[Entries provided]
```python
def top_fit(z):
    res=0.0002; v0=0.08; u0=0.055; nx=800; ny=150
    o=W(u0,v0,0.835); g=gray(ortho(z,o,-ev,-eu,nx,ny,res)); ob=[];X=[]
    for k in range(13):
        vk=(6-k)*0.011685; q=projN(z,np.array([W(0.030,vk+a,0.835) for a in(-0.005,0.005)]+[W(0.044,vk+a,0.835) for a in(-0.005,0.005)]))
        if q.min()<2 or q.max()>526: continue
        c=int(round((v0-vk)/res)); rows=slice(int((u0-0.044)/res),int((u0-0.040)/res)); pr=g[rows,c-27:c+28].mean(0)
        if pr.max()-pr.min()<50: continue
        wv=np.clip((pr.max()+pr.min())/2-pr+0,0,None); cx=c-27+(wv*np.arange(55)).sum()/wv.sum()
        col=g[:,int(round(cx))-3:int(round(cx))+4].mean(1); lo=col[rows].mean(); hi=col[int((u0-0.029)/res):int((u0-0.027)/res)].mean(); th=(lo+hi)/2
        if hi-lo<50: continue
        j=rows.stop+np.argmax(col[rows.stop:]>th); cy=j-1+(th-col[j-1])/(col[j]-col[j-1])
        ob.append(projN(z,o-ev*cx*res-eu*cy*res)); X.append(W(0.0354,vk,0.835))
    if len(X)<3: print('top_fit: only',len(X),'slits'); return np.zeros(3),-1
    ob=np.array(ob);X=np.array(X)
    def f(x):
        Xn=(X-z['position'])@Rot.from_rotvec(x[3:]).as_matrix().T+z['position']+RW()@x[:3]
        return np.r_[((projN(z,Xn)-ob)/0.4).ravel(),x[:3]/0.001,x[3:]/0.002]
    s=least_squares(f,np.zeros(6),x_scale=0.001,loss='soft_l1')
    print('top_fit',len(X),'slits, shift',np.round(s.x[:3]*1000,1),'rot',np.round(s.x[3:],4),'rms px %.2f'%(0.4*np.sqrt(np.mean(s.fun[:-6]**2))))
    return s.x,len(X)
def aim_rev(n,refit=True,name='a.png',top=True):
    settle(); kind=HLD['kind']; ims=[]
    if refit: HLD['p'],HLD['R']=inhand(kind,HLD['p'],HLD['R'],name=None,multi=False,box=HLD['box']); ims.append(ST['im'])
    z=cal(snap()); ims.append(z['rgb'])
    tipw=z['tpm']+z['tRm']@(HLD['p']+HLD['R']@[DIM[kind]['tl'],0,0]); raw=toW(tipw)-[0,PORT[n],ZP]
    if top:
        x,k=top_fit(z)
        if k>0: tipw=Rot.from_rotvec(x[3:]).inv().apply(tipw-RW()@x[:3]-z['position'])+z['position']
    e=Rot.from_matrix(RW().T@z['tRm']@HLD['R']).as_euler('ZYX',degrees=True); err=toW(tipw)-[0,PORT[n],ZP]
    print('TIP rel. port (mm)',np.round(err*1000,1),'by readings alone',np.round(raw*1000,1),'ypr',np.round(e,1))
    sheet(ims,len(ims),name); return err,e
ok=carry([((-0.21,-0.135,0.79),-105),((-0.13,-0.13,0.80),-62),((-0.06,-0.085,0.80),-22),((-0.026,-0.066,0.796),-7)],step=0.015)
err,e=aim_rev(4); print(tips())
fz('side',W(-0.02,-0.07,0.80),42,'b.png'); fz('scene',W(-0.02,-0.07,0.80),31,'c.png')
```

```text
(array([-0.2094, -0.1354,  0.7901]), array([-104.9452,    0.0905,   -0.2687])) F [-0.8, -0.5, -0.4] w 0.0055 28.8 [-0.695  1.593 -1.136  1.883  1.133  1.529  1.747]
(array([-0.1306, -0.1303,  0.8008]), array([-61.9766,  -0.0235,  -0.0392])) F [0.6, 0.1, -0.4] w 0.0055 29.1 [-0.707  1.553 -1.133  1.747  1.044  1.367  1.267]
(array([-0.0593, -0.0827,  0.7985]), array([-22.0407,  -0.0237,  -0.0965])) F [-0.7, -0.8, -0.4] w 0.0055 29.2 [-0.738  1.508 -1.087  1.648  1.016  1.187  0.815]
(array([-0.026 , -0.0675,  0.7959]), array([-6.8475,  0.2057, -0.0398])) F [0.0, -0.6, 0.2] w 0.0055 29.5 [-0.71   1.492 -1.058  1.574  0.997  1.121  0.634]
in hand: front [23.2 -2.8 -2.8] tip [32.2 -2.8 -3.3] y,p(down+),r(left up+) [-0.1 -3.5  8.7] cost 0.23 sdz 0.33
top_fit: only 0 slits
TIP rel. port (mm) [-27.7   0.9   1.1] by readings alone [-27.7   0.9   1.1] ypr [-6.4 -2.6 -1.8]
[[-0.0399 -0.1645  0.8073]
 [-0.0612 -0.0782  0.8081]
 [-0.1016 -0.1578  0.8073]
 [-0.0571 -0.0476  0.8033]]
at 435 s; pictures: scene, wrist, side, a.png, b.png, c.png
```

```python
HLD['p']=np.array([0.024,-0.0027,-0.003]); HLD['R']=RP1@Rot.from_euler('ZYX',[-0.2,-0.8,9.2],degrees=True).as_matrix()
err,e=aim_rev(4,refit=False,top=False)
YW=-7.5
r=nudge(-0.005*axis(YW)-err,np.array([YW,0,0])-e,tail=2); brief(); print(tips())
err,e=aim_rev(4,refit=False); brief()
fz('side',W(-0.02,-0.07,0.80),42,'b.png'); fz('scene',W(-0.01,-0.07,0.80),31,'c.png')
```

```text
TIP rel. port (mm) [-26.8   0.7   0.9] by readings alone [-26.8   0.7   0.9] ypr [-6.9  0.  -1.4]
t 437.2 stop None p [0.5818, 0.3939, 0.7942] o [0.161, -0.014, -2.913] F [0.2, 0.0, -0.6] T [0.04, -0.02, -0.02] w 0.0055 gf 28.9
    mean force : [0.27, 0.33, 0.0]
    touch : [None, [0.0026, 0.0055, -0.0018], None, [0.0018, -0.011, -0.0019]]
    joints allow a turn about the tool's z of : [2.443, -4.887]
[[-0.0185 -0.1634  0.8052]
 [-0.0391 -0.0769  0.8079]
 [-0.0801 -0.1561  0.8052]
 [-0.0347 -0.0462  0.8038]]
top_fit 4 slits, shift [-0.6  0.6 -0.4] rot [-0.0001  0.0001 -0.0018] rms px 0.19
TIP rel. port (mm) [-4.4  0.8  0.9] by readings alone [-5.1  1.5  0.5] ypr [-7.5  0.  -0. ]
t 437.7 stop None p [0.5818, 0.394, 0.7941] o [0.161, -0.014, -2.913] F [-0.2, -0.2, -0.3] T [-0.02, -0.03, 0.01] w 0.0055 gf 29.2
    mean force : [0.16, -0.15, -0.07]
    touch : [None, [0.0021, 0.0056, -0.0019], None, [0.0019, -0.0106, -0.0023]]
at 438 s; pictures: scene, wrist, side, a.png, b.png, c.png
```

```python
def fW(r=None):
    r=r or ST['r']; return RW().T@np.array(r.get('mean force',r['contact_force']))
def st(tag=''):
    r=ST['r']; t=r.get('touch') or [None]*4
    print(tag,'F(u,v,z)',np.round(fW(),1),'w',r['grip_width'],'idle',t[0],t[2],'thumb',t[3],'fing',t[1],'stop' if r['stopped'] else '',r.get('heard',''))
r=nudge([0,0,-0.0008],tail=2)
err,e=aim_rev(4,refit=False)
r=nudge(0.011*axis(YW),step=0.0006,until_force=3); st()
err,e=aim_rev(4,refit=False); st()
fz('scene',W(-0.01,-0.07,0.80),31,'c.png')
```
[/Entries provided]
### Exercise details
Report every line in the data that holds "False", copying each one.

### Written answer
    if refit: HLD['p'],HLD['R']=inhand(kind,HLD['p'],HLD['R'],name=None,multi=False,box=HLD['box']); ims.append(ST['im'])
err,e=aim_rev(4,refit=False,top=False)
err,e=aim_rev(4,refit=False); brief()
err,e=aim_rev(4,refit=False)
err,e=aim_rev(4,refit=False); st()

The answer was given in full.